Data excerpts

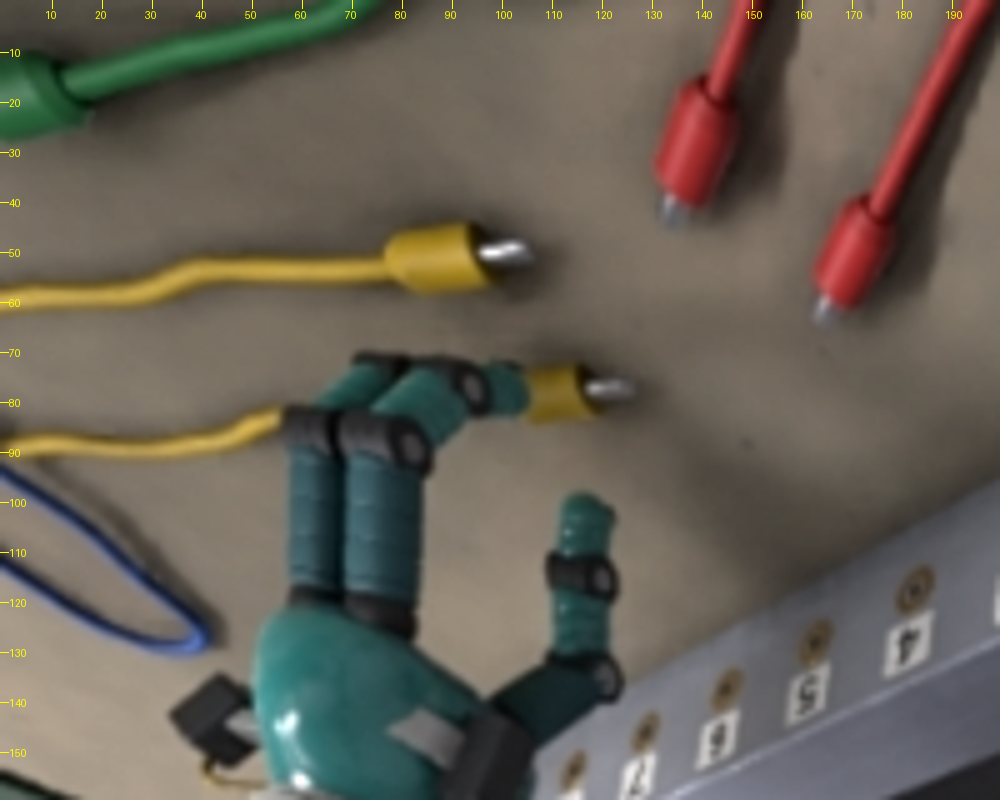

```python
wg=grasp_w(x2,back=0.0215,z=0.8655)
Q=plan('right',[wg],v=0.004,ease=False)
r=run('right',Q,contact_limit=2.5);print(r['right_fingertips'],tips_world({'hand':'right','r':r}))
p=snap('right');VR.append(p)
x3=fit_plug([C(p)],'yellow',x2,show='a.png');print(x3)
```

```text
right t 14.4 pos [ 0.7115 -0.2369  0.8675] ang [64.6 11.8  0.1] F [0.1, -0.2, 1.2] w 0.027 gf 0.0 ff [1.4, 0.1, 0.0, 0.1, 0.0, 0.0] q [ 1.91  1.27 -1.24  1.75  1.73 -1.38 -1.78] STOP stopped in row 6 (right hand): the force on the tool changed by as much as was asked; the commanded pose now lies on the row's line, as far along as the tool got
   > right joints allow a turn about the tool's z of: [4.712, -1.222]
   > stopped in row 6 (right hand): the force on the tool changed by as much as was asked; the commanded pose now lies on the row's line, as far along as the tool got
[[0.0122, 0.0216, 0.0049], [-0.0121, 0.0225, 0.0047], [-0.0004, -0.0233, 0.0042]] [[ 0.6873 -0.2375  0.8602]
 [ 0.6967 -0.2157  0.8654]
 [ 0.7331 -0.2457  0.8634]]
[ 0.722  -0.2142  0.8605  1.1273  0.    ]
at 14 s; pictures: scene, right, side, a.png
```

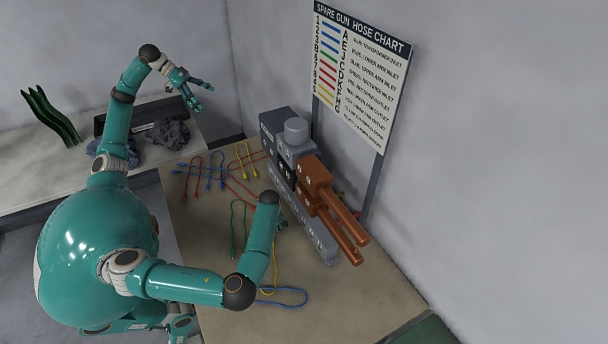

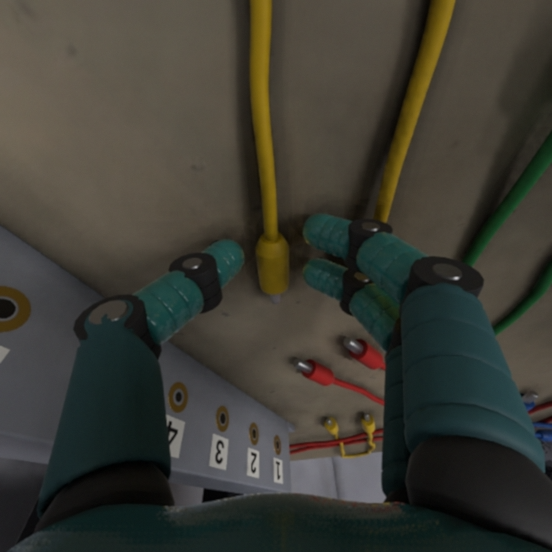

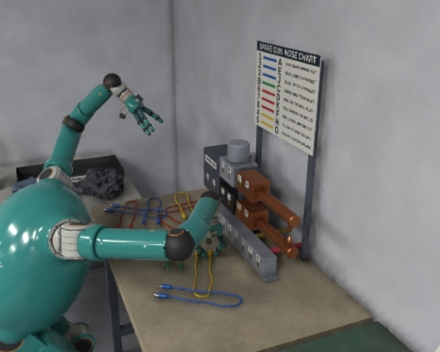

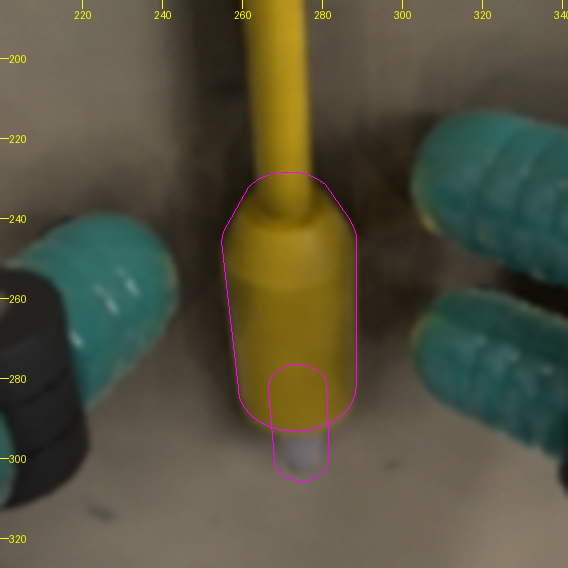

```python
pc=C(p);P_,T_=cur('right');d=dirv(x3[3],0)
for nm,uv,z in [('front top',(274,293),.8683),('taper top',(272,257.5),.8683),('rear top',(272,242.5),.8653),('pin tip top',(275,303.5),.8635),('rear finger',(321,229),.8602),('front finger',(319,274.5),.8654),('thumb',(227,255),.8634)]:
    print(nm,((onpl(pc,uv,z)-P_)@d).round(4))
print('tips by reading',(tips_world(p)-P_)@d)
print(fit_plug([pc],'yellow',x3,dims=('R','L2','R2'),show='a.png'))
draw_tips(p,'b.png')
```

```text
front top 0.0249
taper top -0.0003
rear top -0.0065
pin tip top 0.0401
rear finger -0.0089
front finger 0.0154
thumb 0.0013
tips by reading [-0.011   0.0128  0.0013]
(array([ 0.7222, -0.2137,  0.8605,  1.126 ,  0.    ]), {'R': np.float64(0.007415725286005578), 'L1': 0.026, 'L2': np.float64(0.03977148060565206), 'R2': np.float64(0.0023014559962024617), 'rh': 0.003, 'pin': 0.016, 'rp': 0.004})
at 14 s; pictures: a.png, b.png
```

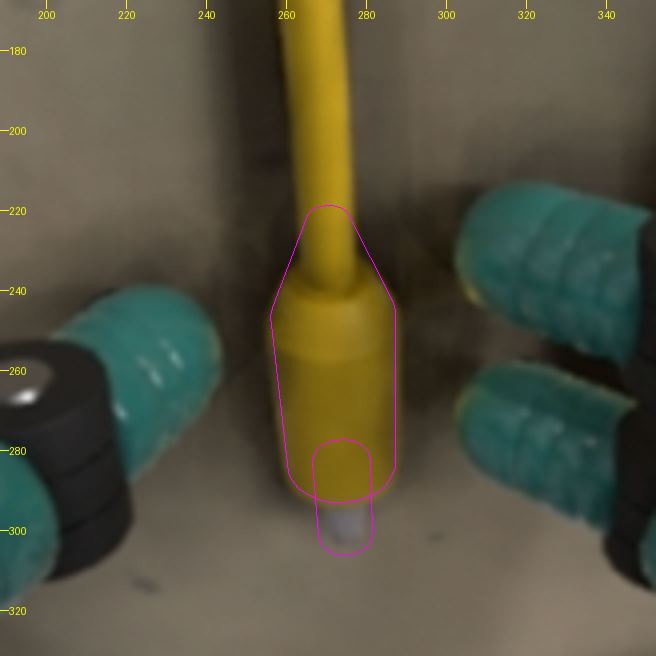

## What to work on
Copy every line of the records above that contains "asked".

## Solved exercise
right t 14.4 pos [ 0.7115 -0.2369  0.8675] ang [64.6 11.8  0.1] F [0.1, -0.2, 1.2] w 0.027 gf 0.0 ff [1.4, 0.1, 0.0, 0.1, 0.0, 0.0] q [ 1.91  1.27 -1.24  1.75  1.73 -1.38 -1.78] STOP stopped in row 6 (right hand): the force on the tool changed by as much as was asked; the commanded pose now lies on the row's line, as far along as the tool got
   > stopped in row 6 (right hand): the force on the tool changed by as much as was asked; the commanded pose now lies on the row's line, as far along as the tool got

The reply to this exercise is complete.